All of these experiences meant that when Nev was approached by the Wings for Life USA, a 501(c)(3) non-profit spinal cord research foundation, and asked to participate in the Wings for Life World Run, he was excited to rise to the challenge. “What I’ve discovered through all of this, and which I already knew, was how important running is for me. I knew I loved it and how good it was for my mental health, but I didn’t know how much I needed it until I couldn’t do it. And how this running community for the past 10 years has changed my life. The friends I’ve made, the experiences I’ve had, and the community I’ve built around it have become so important to my physical and emotional health… and had I lost that, it would have been truly devastating. And so to be able to use running to support people who can’t do that any more, and their families, while growing and building the community of runners is so meaningful to me.”

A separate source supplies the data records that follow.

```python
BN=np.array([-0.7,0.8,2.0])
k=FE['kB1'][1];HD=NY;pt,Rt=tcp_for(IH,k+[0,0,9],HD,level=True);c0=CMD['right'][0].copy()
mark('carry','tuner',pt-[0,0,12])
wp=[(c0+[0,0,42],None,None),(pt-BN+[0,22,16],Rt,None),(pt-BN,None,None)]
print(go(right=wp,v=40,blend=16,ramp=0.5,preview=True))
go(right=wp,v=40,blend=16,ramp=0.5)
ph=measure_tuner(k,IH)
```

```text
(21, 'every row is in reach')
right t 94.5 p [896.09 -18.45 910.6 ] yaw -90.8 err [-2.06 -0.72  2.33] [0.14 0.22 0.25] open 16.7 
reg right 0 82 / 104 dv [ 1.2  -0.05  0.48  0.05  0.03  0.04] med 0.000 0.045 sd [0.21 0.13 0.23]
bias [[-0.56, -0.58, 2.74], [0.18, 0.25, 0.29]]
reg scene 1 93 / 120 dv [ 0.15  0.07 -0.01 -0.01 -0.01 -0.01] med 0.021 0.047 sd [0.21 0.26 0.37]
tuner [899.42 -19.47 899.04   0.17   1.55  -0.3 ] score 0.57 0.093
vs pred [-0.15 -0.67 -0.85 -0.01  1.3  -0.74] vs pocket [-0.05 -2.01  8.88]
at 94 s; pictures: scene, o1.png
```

Nev says, “I’ll have just come off of the London Marathon, and this race will be my second or third run after that, so I’m sure I’ll still be recovering. I don’t have a goal for distance, I’ll just go until the Catcher Car catches me, but I want to get a bunch of people to join me. I’ve already gotten my wife and a few other friends to sign up, and I’m excited to use my platform to get others to join as well. And it’s so cool that runners can do it from anywhere, whether they show up with me in New York, or if they join me from elsewhere on the app, I just want to get people involved.”
After all, it’s the Wings for Life World Run’s global community of runners, all running at the same time and for the same cause, that inspires Nev. It’s why he’s rallying as many friends and fellow runners as he can to join him in running for those who can’t, and raising money to find a cure for spinal cord injury. “There’s just something about the connection you make with people when you share a difficult physical experience, that really requires focus and energy, is hard to describe. And an event like this [Wings for Life World Run] where you mix that physicality with the humanitarian element of supporting research to help those who can’t, or may someday move again, just feels like a very poetic combination. We’re moving our bodies so that hopefully someday you can move yours, because we want you to feel this too.”